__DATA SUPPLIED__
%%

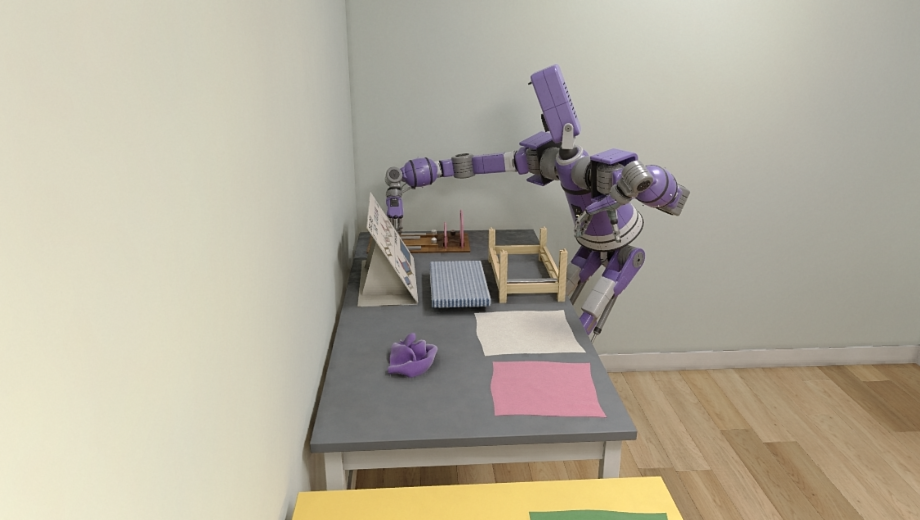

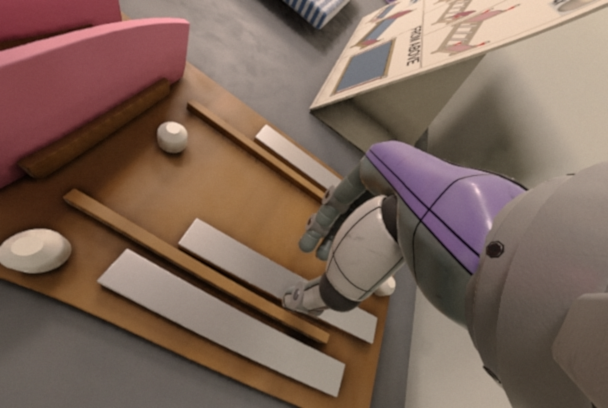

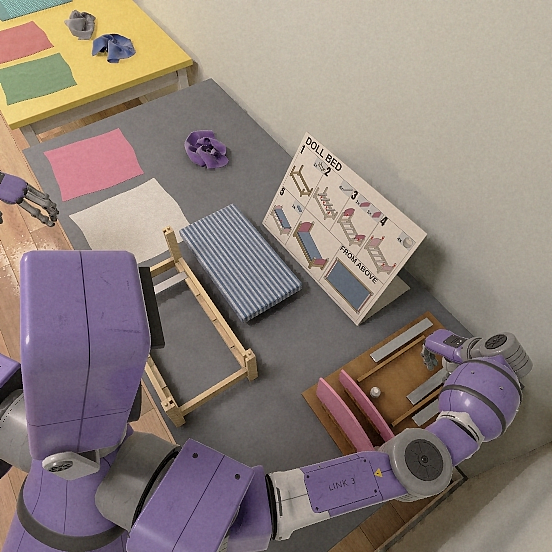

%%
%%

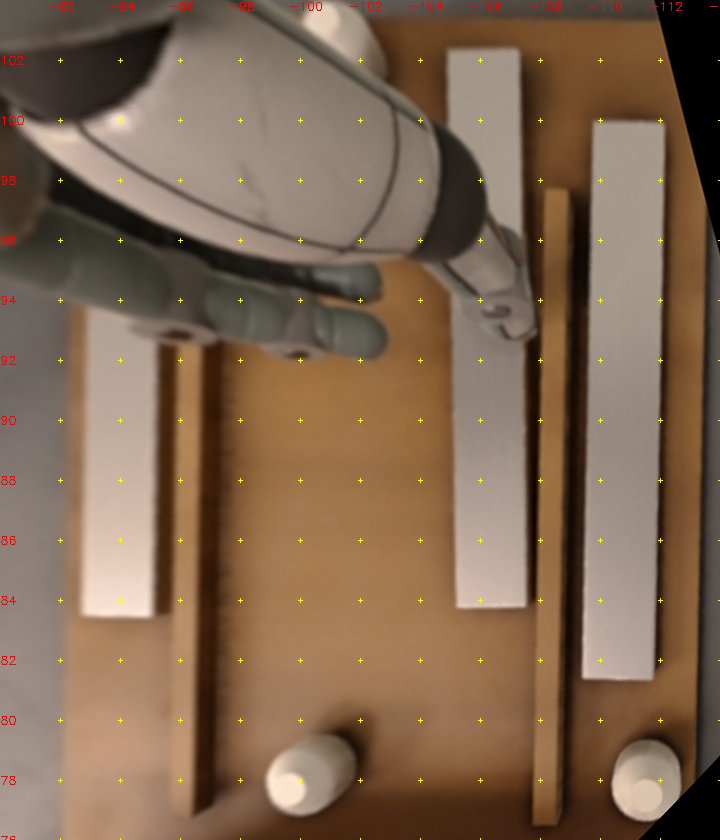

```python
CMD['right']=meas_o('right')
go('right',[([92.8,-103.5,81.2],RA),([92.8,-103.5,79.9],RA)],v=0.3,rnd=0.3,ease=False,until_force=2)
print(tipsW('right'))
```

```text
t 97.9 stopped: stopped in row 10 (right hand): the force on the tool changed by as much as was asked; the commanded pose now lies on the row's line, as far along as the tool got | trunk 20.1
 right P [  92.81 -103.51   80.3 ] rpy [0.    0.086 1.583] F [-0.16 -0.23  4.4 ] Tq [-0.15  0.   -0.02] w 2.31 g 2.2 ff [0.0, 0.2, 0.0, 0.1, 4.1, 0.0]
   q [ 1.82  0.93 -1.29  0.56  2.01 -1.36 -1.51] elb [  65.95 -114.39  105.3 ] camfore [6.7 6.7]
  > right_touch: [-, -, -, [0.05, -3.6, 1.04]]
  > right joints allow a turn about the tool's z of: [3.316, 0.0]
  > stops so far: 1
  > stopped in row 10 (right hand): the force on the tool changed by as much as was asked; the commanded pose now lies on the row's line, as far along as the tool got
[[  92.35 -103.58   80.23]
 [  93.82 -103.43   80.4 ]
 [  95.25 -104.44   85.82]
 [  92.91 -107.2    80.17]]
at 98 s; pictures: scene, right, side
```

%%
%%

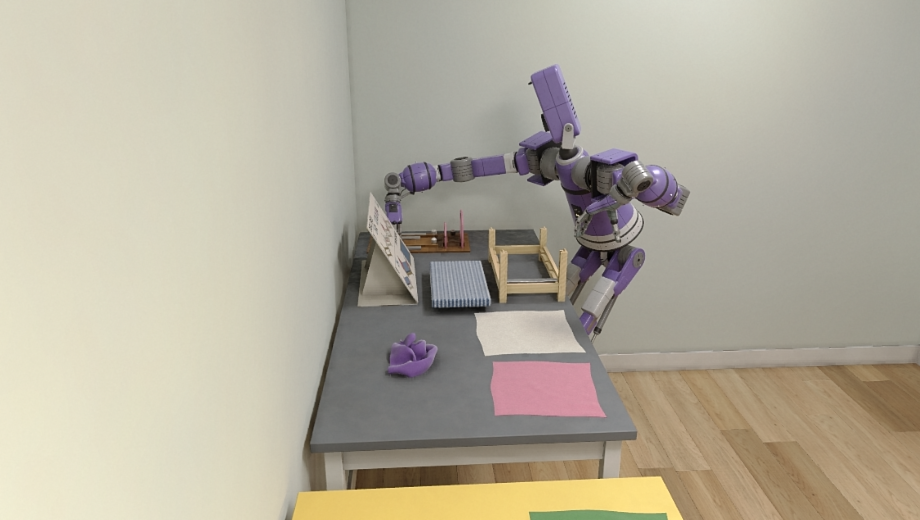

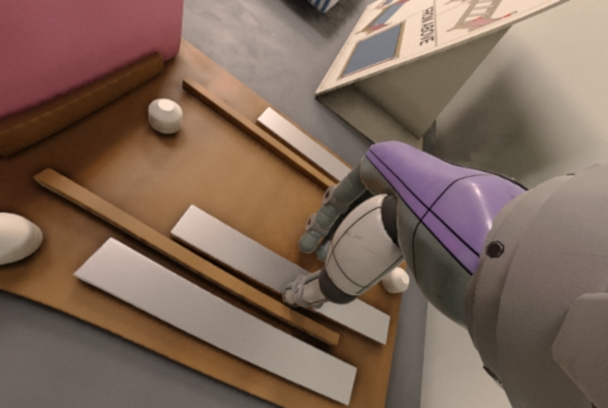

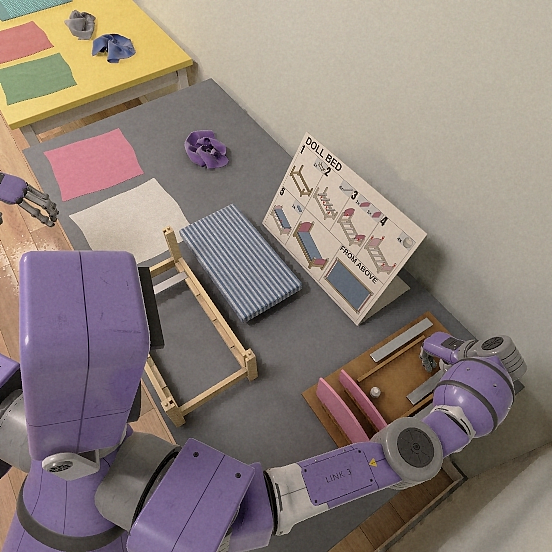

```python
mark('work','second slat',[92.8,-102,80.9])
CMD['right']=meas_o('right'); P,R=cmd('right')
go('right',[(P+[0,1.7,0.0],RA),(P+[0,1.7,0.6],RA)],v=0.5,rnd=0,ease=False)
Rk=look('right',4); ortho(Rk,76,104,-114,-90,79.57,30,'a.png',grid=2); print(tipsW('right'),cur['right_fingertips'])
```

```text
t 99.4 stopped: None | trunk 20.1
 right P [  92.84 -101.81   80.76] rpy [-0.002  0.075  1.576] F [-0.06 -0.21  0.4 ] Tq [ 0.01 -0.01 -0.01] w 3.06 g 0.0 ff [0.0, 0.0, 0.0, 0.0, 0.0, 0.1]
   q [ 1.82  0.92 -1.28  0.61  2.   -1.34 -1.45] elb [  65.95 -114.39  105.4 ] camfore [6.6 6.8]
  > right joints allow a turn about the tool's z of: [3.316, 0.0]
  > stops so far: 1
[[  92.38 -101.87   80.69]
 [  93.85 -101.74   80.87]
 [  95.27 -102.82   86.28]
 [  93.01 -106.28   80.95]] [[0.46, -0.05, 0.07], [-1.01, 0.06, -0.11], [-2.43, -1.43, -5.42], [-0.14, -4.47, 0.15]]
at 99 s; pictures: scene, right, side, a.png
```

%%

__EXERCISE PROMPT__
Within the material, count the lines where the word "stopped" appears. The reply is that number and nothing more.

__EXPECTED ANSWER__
3